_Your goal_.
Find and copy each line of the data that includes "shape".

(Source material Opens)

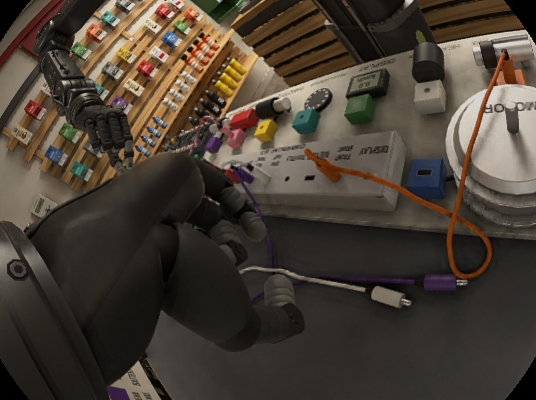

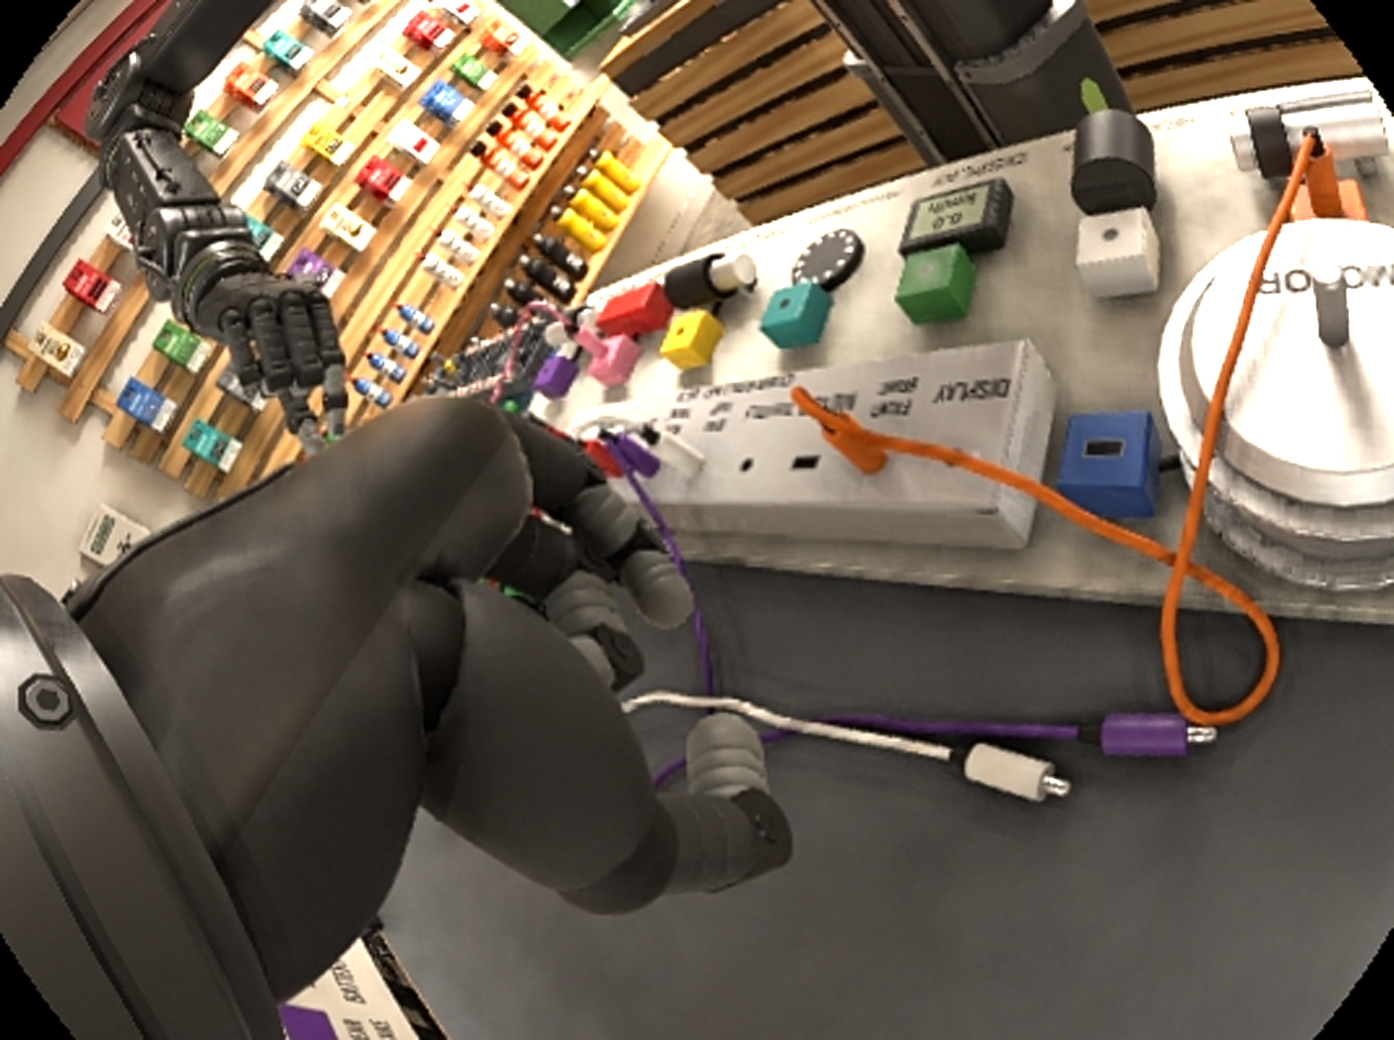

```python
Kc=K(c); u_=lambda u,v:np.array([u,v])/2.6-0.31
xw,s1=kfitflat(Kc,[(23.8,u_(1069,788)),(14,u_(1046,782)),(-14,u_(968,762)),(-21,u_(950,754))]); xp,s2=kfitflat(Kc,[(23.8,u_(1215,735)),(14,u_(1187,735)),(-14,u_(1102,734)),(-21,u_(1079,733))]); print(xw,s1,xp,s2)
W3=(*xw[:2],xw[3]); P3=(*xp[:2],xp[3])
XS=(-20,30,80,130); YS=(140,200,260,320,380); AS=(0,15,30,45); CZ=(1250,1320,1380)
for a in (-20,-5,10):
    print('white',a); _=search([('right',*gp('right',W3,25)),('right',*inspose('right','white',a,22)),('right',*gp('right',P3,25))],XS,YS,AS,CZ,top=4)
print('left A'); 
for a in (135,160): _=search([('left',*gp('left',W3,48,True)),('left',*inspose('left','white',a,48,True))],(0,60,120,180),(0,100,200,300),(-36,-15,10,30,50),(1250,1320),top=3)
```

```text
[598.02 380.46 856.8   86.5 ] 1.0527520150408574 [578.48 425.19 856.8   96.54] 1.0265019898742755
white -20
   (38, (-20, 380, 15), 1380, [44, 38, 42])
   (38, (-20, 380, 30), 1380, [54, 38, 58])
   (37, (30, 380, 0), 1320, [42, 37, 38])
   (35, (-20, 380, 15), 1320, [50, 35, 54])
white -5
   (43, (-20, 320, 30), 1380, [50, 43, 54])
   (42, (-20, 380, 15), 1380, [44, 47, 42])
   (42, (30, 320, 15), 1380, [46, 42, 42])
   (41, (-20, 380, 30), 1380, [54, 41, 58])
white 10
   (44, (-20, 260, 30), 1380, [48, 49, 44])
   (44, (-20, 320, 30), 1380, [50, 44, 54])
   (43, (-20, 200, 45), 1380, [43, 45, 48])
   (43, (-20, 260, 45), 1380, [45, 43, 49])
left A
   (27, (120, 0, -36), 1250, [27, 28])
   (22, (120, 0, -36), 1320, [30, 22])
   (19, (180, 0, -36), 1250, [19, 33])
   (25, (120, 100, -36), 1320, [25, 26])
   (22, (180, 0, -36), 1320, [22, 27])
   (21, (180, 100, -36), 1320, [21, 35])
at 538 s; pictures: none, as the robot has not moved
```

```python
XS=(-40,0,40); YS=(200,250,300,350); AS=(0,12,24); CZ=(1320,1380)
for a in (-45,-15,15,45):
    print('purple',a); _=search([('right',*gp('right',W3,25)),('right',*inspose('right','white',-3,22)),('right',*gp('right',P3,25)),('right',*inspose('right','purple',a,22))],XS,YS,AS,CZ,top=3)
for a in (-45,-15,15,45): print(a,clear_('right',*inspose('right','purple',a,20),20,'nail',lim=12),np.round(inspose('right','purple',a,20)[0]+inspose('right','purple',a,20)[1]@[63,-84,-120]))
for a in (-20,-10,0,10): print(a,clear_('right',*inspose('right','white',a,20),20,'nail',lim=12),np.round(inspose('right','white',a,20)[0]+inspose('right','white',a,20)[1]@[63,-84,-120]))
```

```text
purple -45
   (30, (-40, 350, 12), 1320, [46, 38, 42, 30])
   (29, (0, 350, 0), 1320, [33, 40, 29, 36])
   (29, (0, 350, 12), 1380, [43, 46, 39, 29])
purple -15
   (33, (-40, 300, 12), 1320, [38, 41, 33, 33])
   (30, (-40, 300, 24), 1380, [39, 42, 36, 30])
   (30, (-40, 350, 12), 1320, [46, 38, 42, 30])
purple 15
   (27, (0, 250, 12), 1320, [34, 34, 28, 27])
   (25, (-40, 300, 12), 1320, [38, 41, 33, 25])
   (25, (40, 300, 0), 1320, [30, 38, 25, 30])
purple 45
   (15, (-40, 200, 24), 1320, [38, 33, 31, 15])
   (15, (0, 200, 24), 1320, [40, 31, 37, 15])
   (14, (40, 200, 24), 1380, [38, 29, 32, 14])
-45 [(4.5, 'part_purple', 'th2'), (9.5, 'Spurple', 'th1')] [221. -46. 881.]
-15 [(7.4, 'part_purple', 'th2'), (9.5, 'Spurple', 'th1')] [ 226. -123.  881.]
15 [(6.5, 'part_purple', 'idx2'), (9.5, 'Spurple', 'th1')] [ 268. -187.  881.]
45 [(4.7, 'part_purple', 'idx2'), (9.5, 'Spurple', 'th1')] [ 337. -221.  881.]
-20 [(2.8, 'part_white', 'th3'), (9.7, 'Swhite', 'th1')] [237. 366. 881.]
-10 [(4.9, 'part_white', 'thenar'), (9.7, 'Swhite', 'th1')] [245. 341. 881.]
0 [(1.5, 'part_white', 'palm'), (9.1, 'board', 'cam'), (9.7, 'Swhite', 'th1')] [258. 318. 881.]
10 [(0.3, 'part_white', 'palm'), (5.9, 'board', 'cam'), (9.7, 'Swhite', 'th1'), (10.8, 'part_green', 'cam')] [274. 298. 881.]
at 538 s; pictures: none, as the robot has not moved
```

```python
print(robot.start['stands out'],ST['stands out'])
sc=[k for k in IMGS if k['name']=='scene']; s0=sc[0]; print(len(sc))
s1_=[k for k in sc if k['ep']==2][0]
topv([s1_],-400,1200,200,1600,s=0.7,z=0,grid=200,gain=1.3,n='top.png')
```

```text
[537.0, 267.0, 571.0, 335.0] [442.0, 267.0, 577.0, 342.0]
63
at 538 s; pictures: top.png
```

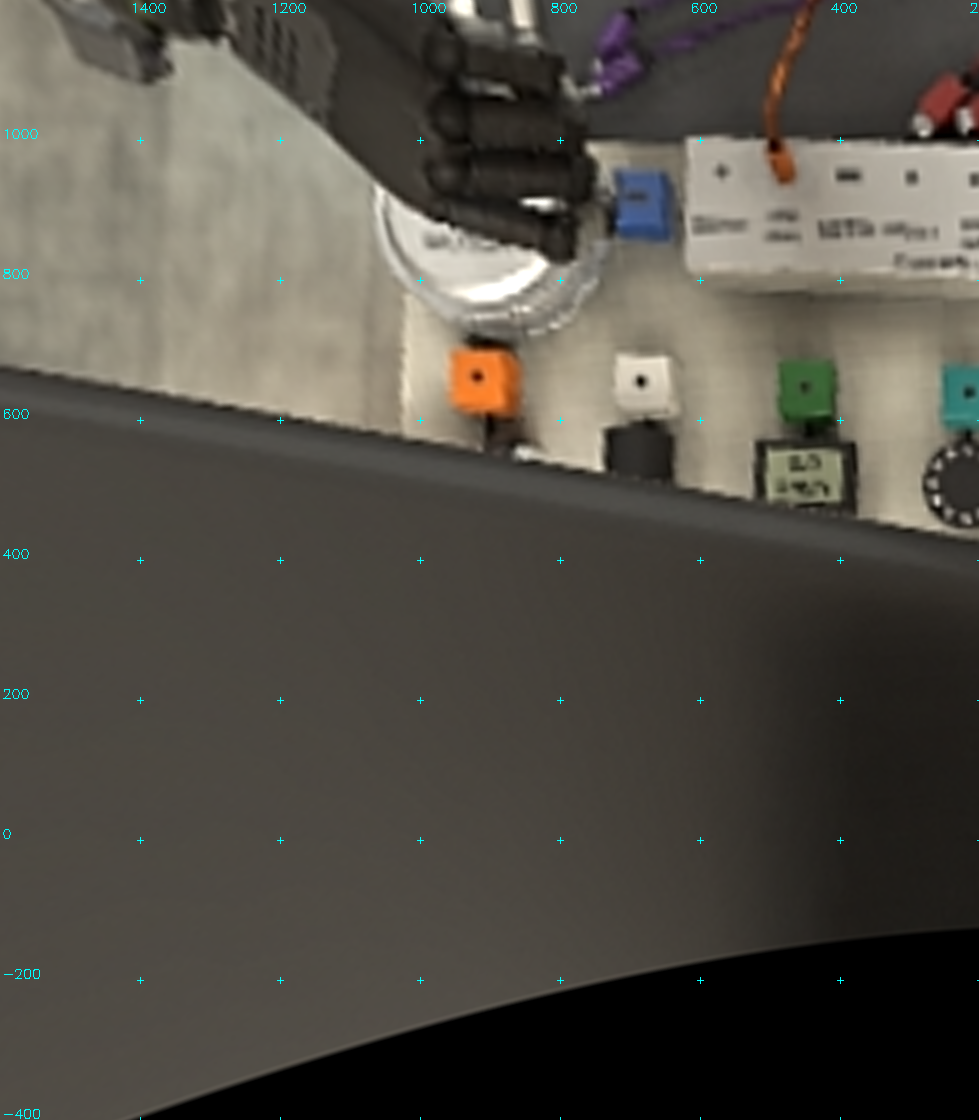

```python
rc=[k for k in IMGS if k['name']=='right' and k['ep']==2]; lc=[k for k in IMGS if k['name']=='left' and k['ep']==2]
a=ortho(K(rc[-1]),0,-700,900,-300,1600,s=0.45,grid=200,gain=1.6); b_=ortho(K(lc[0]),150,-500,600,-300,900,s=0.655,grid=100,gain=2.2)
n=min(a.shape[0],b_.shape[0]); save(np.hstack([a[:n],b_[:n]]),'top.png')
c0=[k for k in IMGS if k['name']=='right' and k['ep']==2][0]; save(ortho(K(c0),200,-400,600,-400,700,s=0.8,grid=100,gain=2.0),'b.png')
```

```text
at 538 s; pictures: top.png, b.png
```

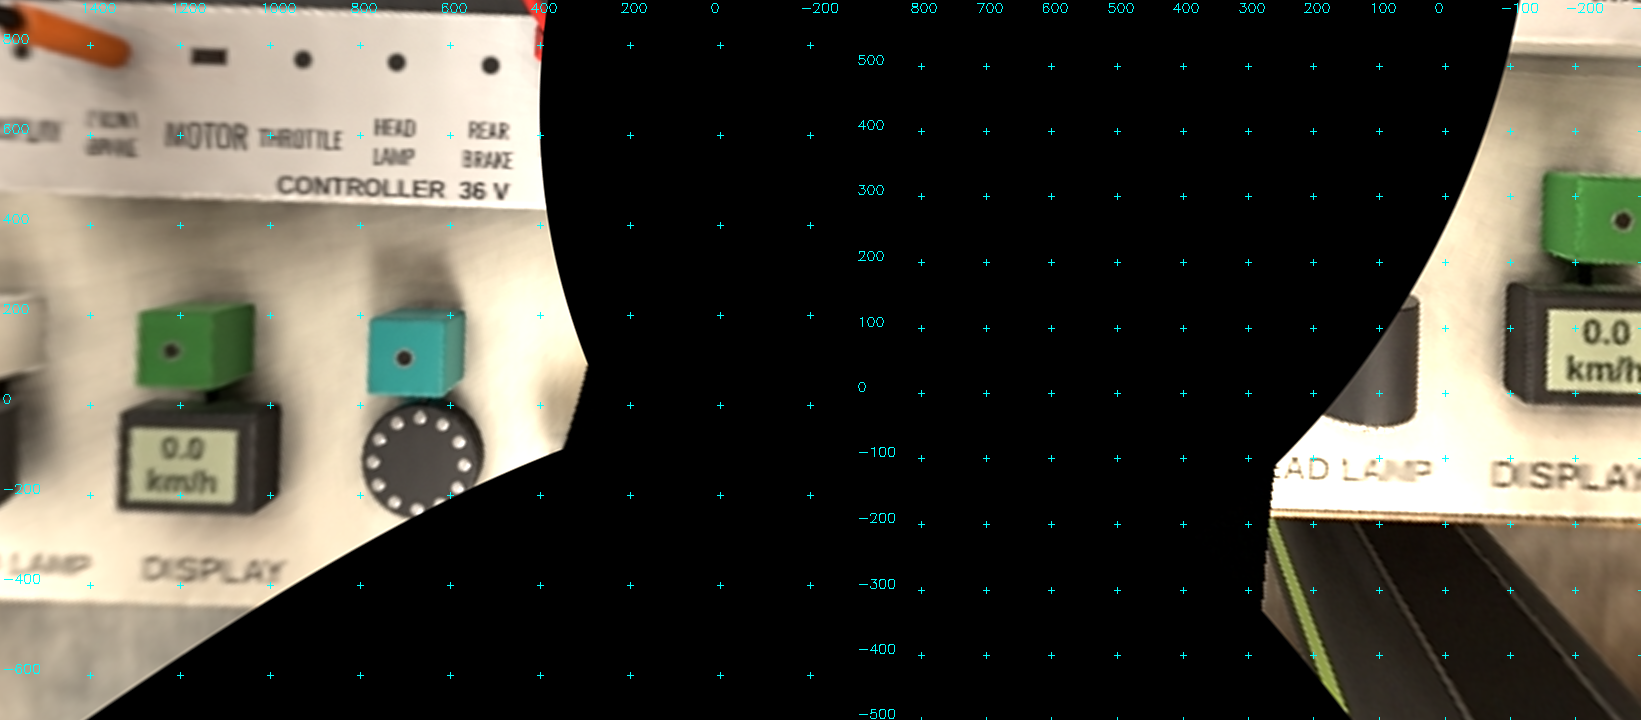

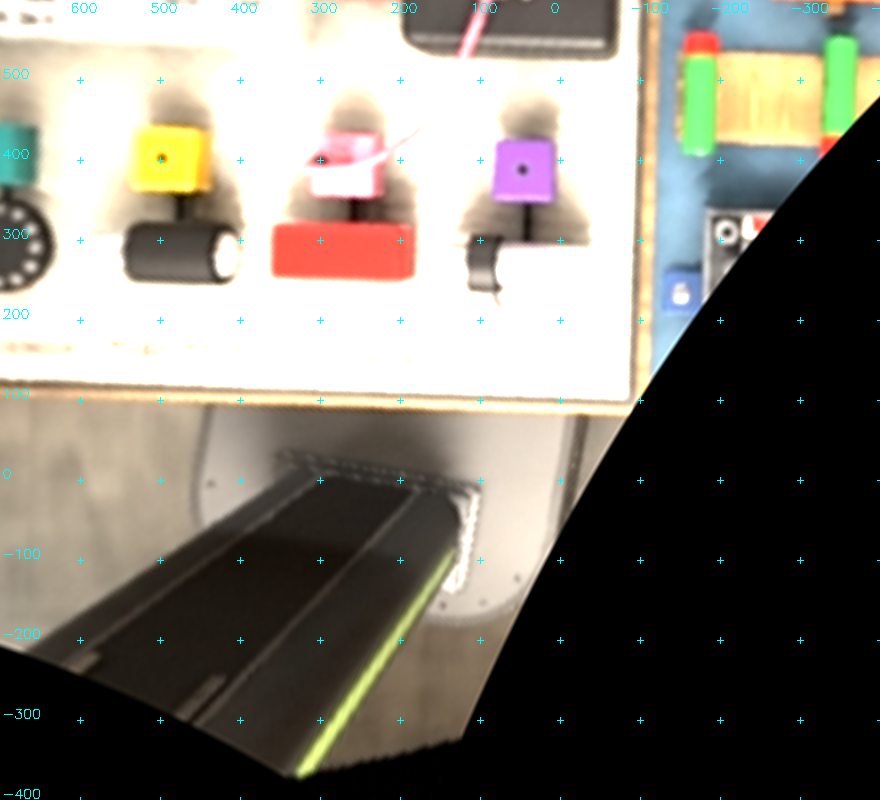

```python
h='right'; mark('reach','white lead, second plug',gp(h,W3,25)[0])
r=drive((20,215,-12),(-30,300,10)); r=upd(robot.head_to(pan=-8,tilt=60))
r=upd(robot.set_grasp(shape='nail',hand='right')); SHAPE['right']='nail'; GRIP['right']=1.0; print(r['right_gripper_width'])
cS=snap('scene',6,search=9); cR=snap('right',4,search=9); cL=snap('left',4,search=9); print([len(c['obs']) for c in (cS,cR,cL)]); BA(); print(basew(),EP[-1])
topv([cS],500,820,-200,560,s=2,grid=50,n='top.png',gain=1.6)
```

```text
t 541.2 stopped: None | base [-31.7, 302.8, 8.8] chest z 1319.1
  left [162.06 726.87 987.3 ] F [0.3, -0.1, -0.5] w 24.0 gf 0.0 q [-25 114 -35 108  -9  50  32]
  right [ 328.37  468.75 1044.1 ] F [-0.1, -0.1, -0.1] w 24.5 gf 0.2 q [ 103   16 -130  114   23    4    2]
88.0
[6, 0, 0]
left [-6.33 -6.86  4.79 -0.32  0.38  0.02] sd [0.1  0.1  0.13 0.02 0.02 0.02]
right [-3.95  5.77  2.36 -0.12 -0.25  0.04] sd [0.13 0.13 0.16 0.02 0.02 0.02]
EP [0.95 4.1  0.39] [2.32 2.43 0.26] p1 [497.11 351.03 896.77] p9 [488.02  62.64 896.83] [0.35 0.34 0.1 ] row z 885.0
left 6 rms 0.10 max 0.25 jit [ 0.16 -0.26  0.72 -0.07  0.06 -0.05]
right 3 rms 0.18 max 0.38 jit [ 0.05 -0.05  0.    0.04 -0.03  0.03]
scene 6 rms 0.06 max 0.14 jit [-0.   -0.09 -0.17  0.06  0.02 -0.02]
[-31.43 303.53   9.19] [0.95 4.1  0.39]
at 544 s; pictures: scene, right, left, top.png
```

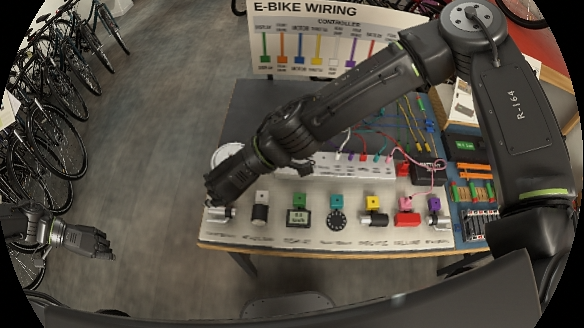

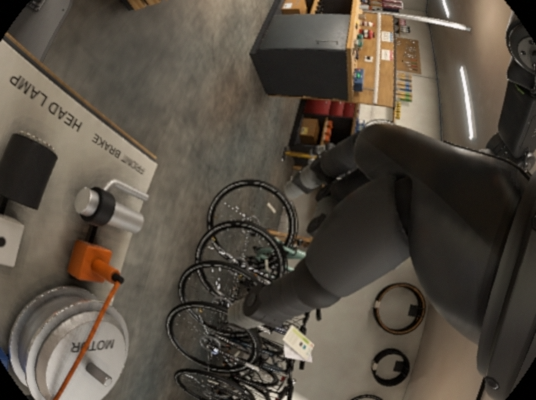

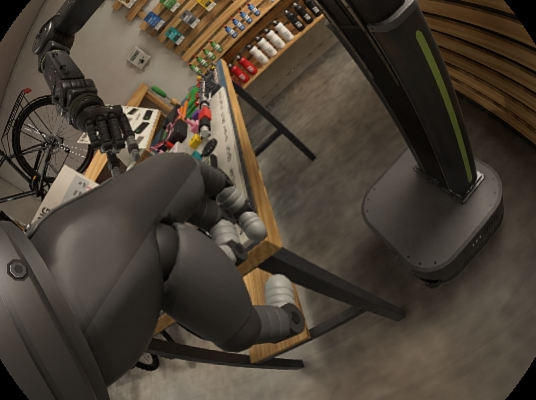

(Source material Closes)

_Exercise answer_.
n=min(a.shape[0],b_.shape[0]); save(np.hstack([a[:n],b_[:n]]),'top.png')
r=upd(robot.set_grasp(shape='nail',hand='right')); SHAPE['right']='nail'; GRIP['right']=1.0; print(r['right_gripper_width'])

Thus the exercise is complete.